Islam And Jesus As Jewish Messiah – OpEd
If anything proves the validity of Occam’s Razor,i it’s contemplating the astounding attempts over two millennia to square Christianity’s circle, or rather triangle. Trinitarianism: one God existing in three coequal, coeternal, consubstantial divine persons: God the Father, God the Son (Jesus Christ) and God the Holy Spirit, three distinct persons (hypostases) sharing one essence/ substance/ nature. The ‘what’ is one, the ‘who’ is three.
The Old Testament has been interpreted as referring to the Trinity in many places.

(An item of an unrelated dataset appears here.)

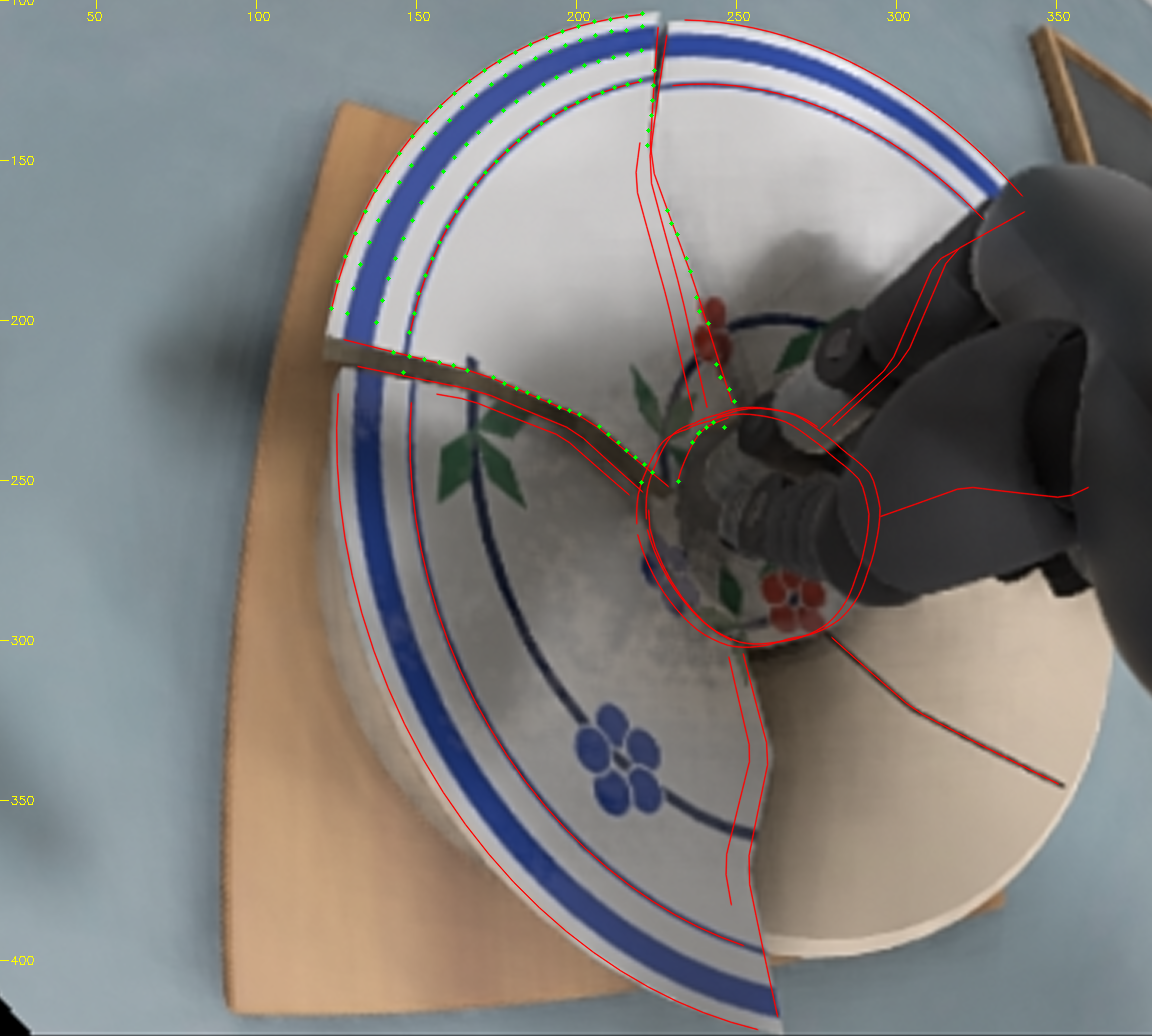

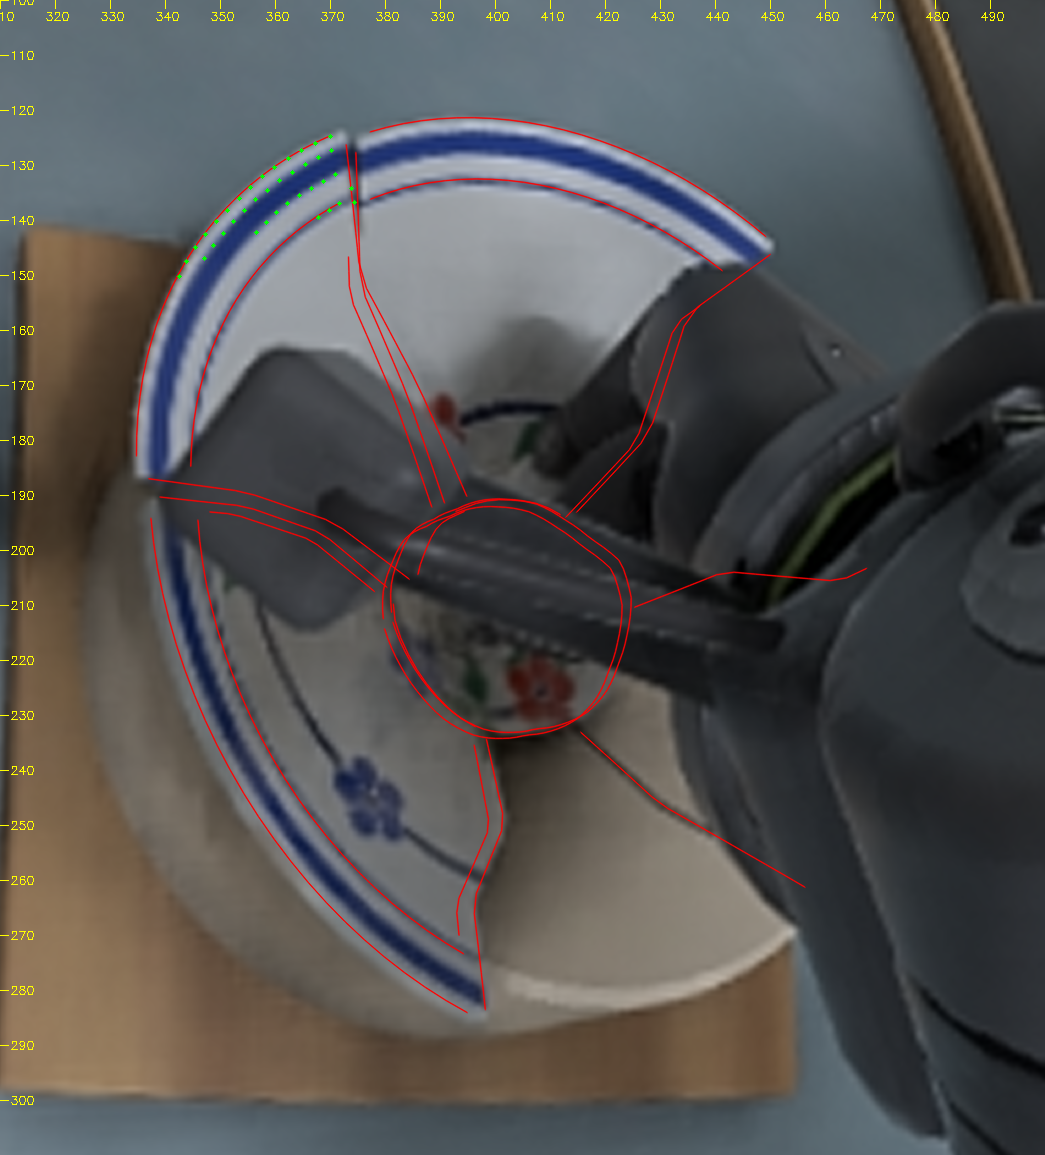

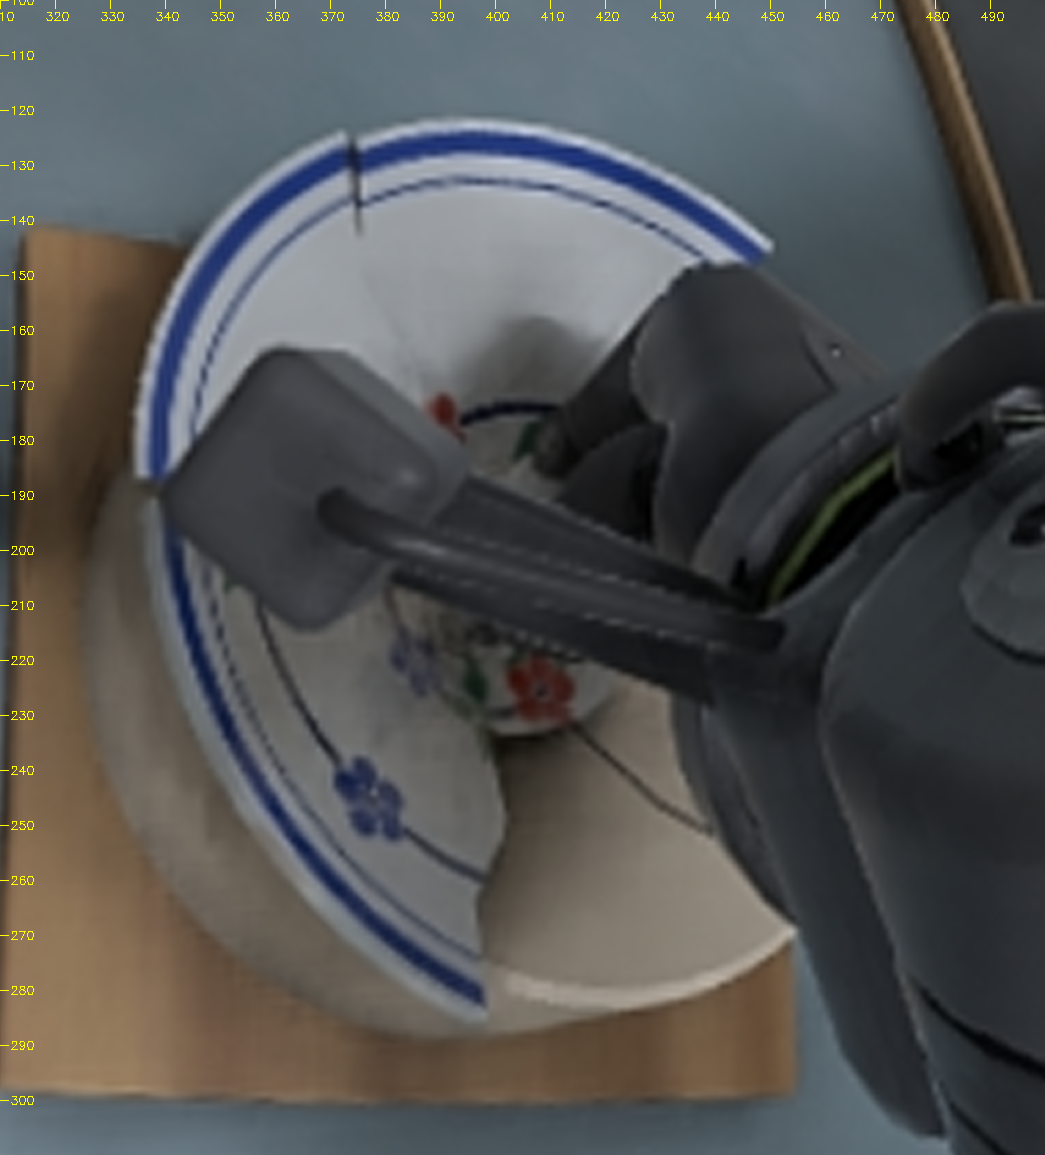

One of these is the prophecy about the Messiah in Isaiah 9. The Messiah is called ‘Wonderful, Counselor, Mighty God, Everlasting Father, Prince of Peace.’ Some Christians see this verse as meaning the Messiah will represent the Trinity on Earth. This is because Counselor is a title for the Holy Spirit (John 14:26), the Trinity is God the Father, Jesus, Son, the Prince of Peace, the Counselor Spirit.
But this trinitarianism is very different from the Hindu Brahma (creator), Vishnu (sustainer), Shiva (destroyer), or the Roman Diana.

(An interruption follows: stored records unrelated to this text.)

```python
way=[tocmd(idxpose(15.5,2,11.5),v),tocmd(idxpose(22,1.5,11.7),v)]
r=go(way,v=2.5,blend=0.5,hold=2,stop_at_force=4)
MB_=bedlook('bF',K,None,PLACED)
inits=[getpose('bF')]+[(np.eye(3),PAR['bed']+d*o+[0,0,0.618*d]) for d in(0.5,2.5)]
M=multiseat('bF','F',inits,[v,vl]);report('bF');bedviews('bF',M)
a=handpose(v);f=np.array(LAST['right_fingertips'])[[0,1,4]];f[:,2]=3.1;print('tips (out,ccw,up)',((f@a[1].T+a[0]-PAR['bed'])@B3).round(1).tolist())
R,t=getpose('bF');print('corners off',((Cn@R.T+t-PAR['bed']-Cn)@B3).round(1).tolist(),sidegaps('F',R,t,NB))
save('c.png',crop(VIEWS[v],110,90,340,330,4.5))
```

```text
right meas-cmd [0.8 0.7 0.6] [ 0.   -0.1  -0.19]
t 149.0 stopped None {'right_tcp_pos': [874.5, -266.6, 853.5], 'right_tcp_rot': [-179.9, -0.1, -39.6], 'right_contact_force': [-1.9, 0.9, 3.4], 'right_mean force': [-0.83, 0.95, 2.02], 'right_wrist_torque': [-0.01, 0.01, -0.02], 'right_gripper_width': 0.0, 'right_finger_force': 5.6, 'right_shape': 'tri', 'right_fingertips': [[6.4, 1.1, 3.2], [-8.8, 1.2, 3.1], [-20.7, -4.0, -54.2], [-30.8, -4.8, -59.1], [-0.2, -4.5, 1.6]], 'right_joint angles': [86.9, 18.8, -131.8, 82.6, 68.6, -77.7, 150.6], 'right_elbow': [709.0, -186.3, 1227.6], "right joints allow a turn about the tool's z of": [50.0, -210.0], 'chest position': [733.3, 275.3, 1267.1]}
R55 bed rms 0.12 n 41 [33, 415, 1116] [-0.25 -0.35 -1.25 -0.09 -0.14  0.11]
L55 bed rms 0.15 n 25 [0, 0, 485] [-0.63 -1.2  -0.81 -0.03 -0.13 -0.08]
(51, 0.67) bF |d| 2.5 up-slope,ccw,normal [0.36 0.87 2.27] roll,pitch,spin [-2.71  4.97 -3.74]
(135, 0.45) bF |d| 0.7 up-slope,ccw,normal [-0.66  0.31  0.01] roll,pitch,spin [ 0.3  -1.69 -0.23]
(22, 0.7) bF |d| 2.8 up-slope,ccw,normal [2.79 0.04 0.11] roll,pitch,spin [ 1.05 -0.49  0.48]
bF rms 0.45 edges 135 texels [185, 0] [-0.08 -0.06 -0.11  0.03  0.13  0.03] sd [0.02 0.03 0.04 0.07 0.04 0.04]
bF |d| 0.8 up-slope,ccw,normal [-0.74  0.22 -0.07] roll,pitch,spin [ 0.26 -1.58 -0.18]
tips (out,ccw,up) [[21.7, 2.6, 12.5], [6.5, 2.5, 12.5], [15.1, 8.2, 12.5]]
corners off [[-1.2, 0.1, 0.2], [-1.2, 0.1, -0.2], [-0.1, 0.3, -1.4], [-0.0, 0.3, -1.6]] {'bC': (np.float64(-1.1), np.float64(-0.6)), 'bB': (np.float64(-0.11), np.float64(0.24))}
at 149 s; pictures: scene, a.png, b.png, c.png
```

It was only formulated in the 3rd c by Tertullian, based on the New Testament (NT) writings from the late 1st c/ early 2nd c. They contain several Trinitarian formulas, including Matthew 28:19, most clearly in 1 John 5:7. But modern Biblical scholarship largely agrees that 1 John 5:7, found in Latin and Greek texts after the 4th c and found in later translations such as the King James translation, cannot be found in the oldest Greek and Latin texts. Verse 7 is known as the Johannine Comma, which most scholars agree to be a later addition by a later copyist. This verse reads: Because there are three in Heaven that testify – he Father, the Word and the Holy Spirit – and these three are one. This verse is absent from the Ethiopic, Aramaic, Syriac, Slavic, Armenian, Georgian, and Arabic translations of the Greek New Testament. Ditto Matthew28. The debates later moved from the deity of Jesus Christ to the equality/ inferiority of the Holy Spirit with the Father and Son. Need I say more?

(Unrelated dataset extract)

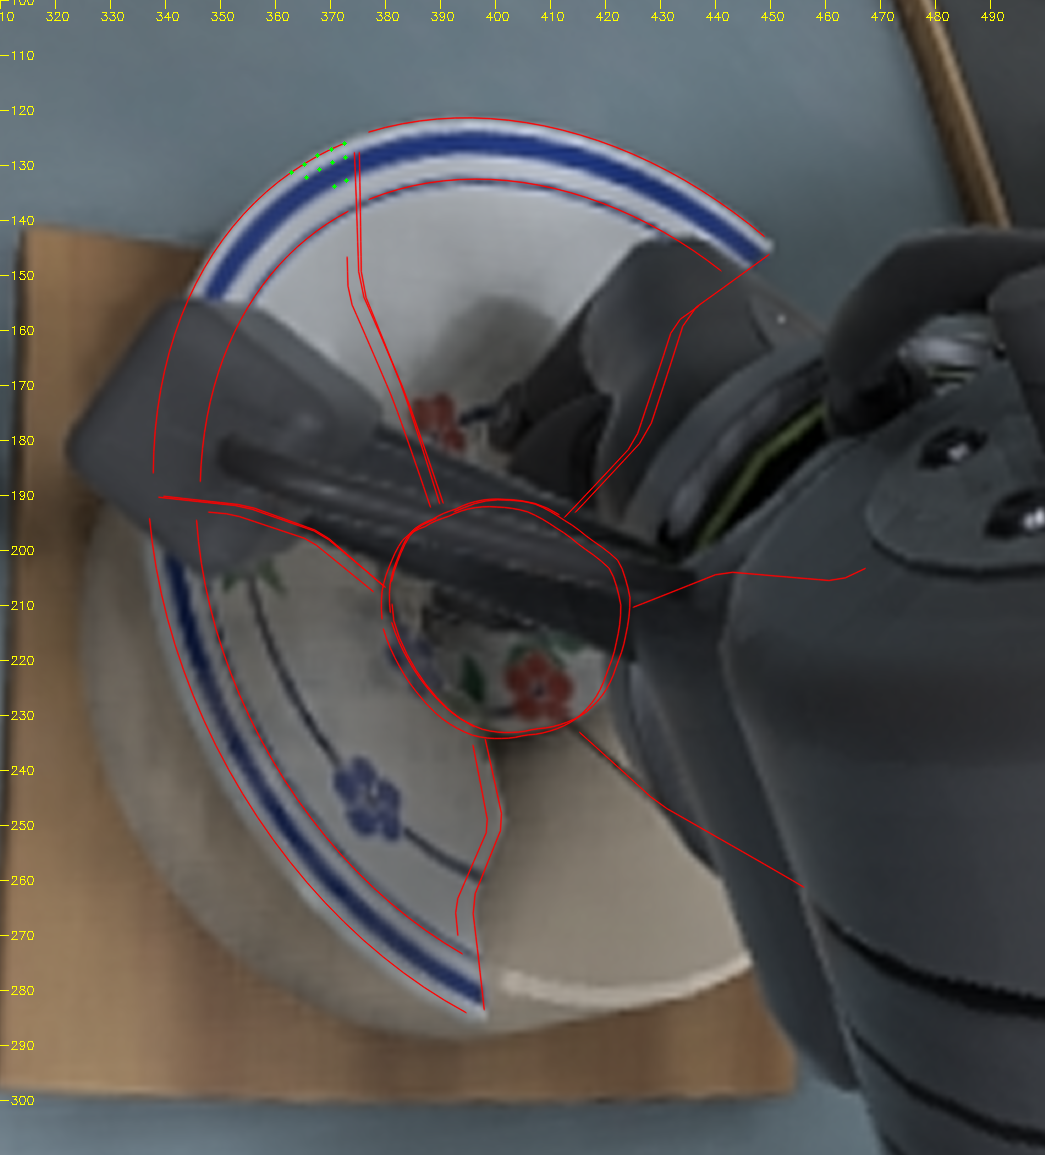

A perusal of Wikipedia page Nontrinitarianism (i.e., non orthodox Trinitarianism) identifies close to a hundred variations on the theme, trying to convince that 3 really is 1. My favorites:
*Arianism, popular until the Council of Nicaea, argued that the pre-existent Son of God was directly created by the Father, before all ages, and that he was subordinate to God the Father. Arius’ position was that the Son was brought forth as the very first of God’s creations, and that the Father later created all things through the Son.
*The Adoptionist theory was perhaps the most popular in the 2nd-3rd cc, which holds that Jesus was adopted as the Son of God at his baptism, his resurrection, or his ascension, but this theory died out when it was declared a heresy in the 4th c when the 4th c Nicene Crede was agreed in Constantinople, the capital of Christianity.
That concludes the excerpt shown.